In 1833 he gained the _prix de Rome_ at the ecole des beaux-arts for designing a military school. He was largely instrumental in introducing a regular scheme of fresco decoration by modern artists in the churches of Paris, to take the place of the heterogeneous collections of pictures of all kinds with which their walls had been promiscuously decorated. He built many additions to existing churches, and also the church of St Augustin, in which he united the structural values of stone and steel. His most popular achievement was, however, the building of the central market in Paris.
Victor Baltard also built the slaughter houses and the cattle market of La Villette. He died in Paris on the 13th of January 1874, after a life of great activity in his profession.
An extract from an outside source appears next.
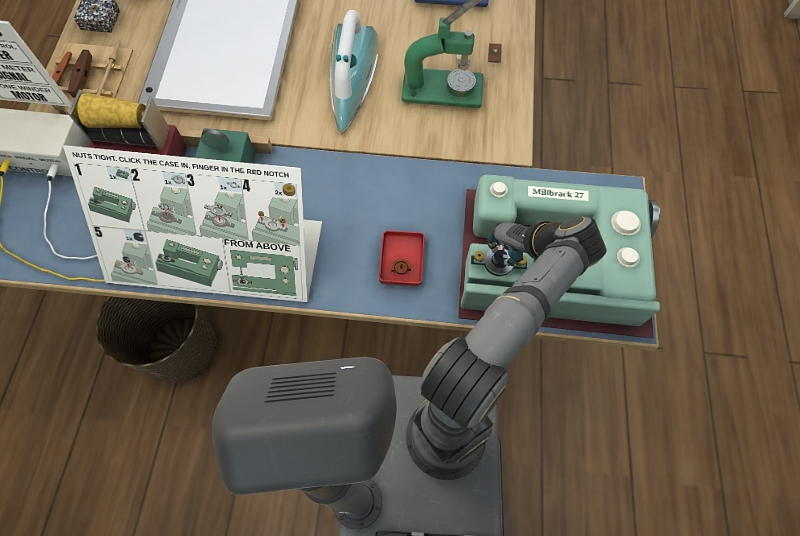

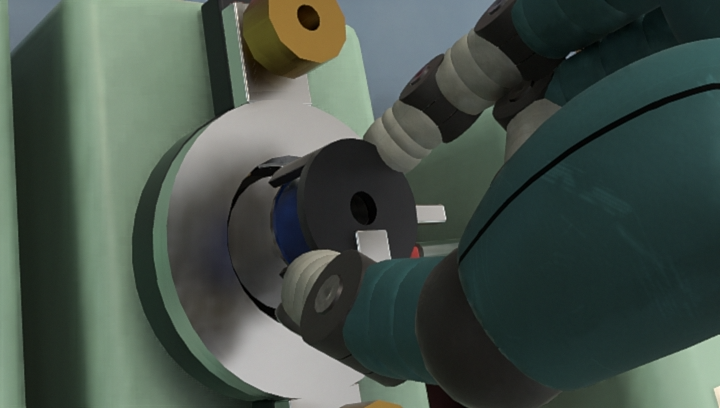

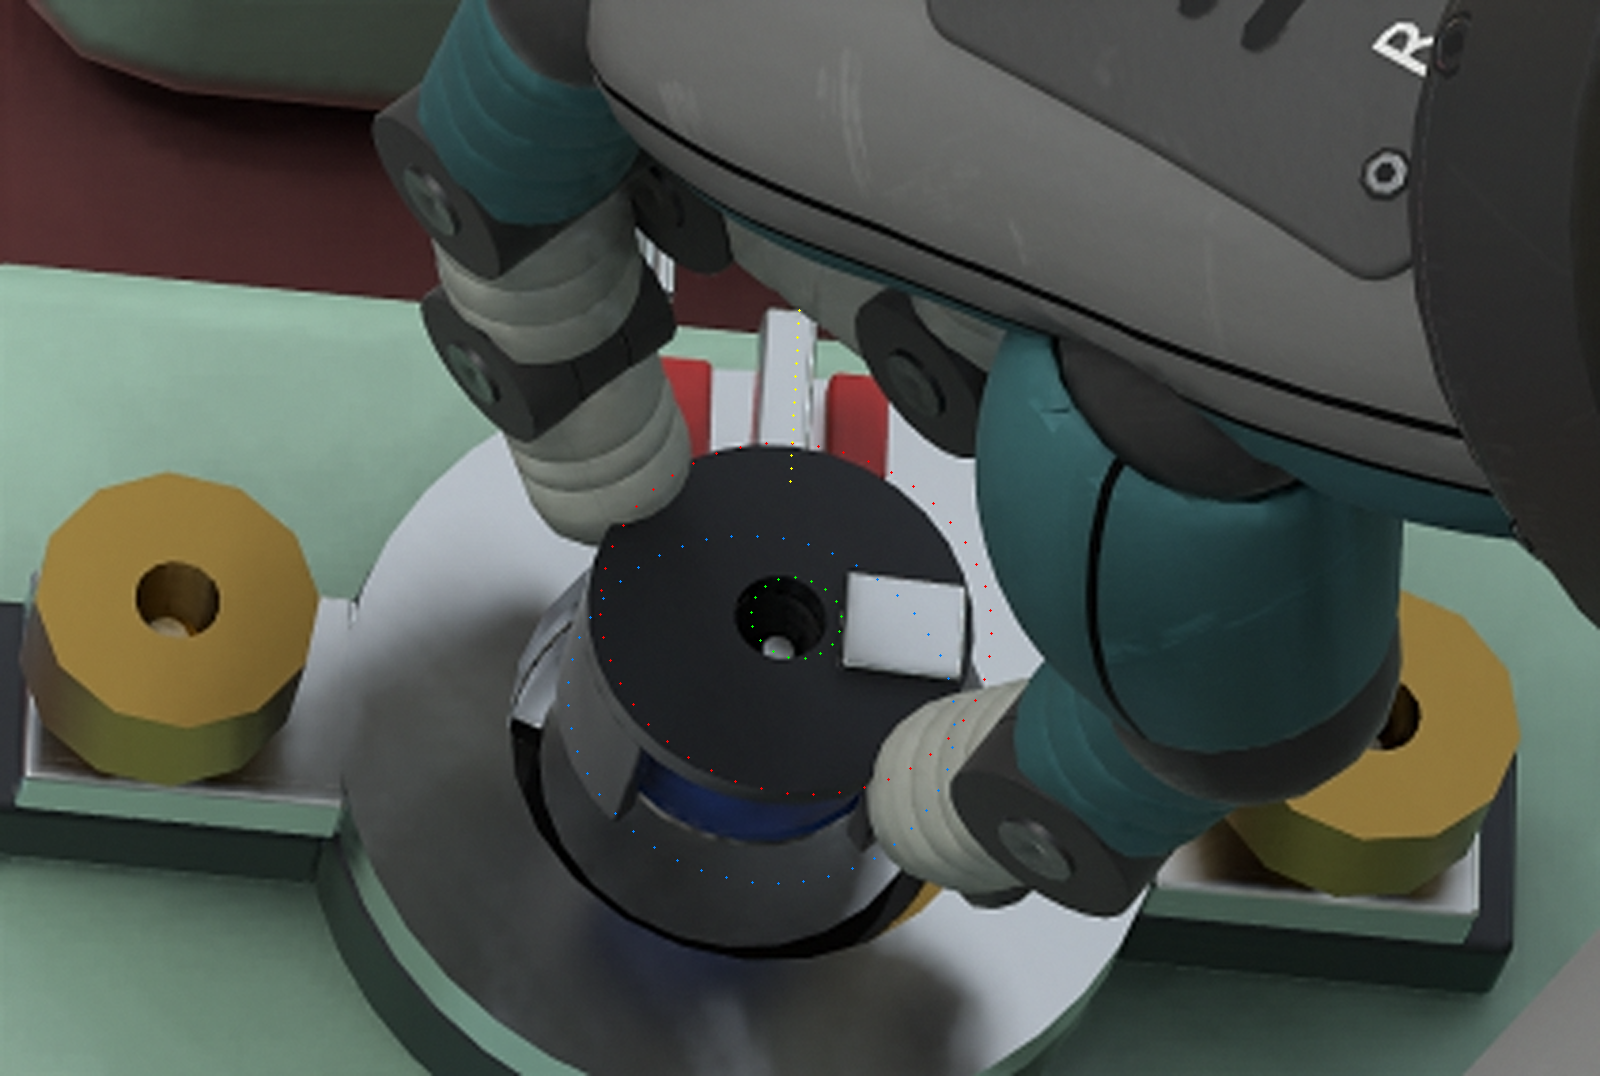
BALTIC SEA (Scand. and Ger. _Ostsee_; Russ. _Baltiyskoe More_), a sea extending between 54 and 66 N. lat., and 9 and 30 E. long., surrounded by the territories of Sweden, Russia, Germany and Denmark. Its greatest length is about 960 m.; greatest breadth about 400 m.; and length of coast-line, 5000 m.; the central axis runs approximately from south-west to north-east. The Baltic is connected with North Sea by the winding channel between the south of Scandinavia and the Cimbrian peninsula. This channel is usually included in the Baltic. The part of it west of a line joining the Skaw with Christiania fjord receives the name of Skagerrak; the part east of this line is called the Kattegat. At its southern end the Kattegat is blocked by the Danish islands, and it communicates with the Baltic proper by narrow channels called the Sound, the Great Belt and the Little Belt. The real physical boundary between the North Sea and the Baltic is formed by the plateau on which the islands Zealand, Funen and Laaland are situated, and its prolongation from the islands Falster and Moen to the coasts of Mecklenburg and Rugen.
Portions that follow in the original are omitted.